SM: I’m feeling pretty good this season. My foot is holding up and that’s all I can ask for. Of course it could be better, but for where I have been I’m happy to be able to at least compete two events this year. Its been a blessing so far.
CL: How are you trying to stay healthy to complete your gymnastics career at LSU?
SM: I have to do low numbers. The times I do pound my foot have to be quick. Some people might not understand why I only take one turn or don’t do as many reps as other people on the team, but my foot is holding on by the two screws, its very fragile. I have to continue to build muscle to keep my foot strong. Ice is my best friend.
CL: What advice would you give to someone who is going through a tough time in their college life?
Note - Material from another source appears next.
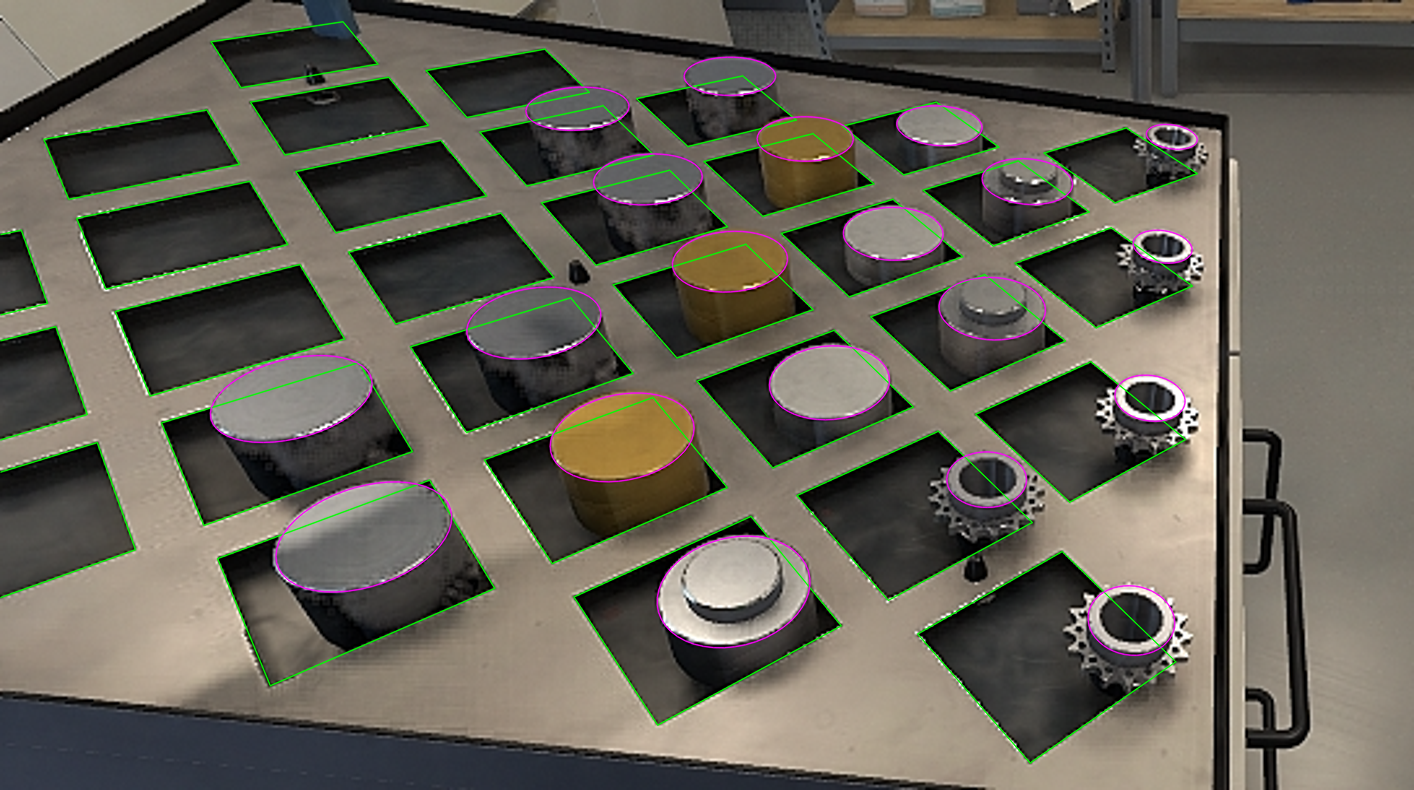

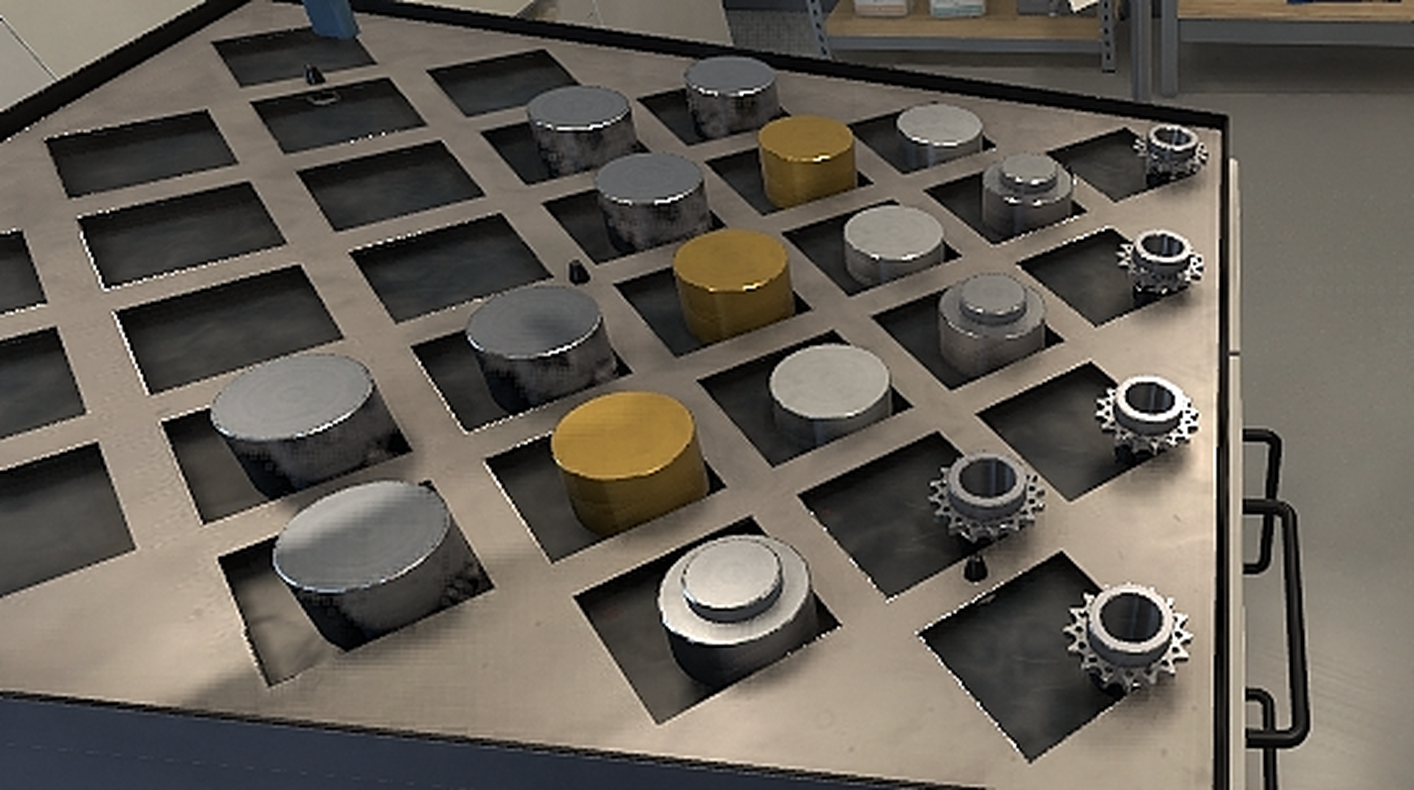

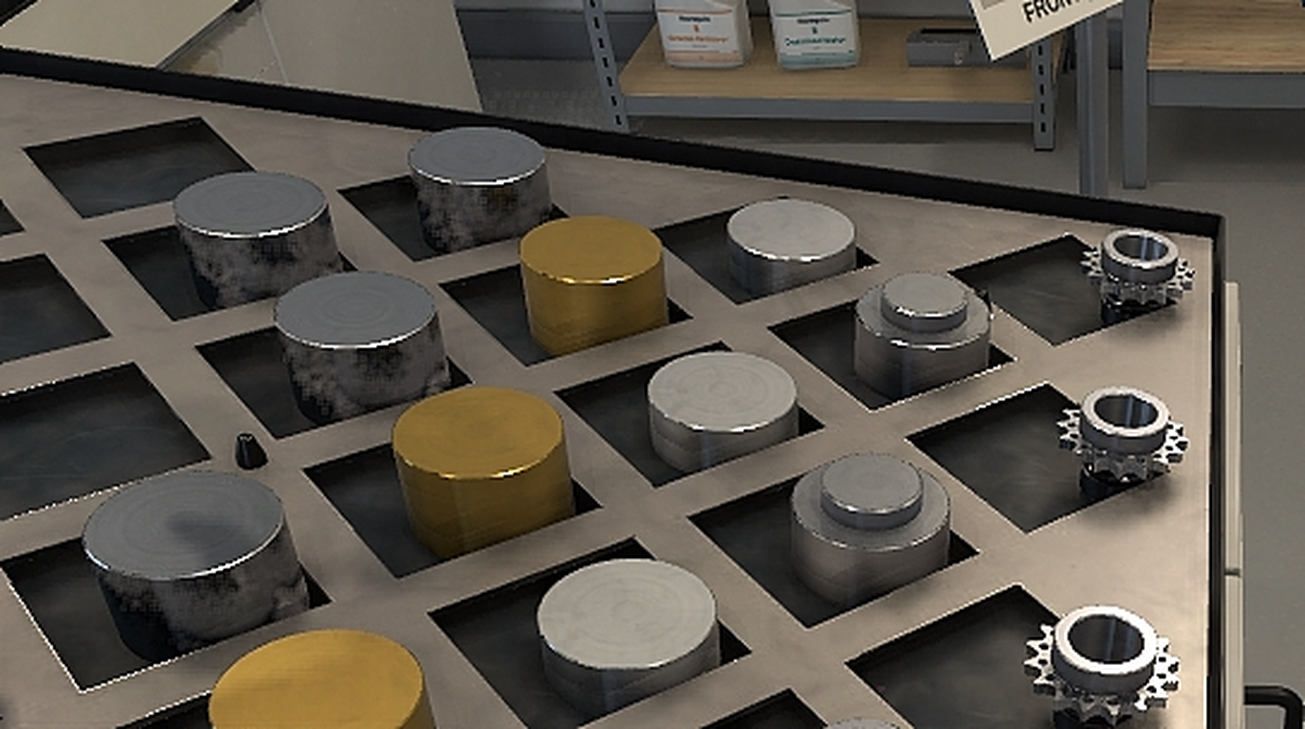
SM: Don’t let someone tell you that you cant do something. Even if it seems impossible, if you want it you can get it. And not to give up. There are so many times when I wanted to give up, but I wouldn’t have been as happy if I did. Stick with the things you love, because one day you might not be able to have the things you love anymore. Lastly, it’s important to do what makes you happy. Don’t try to make other people happy. You always have to be you.
Photo Courtesy of Tracie Salmon
Morrison demonstrates the strength and bravery all classy women need to obtain in order to get through tough situations. She has become an inspiration to her team, family and closest friends. Even though the odds were against her, she proved everyone wrong by having a positive attitude and never giving up. We can all take Morrison’s inspiring story and incorporate it into our daily co-ed life.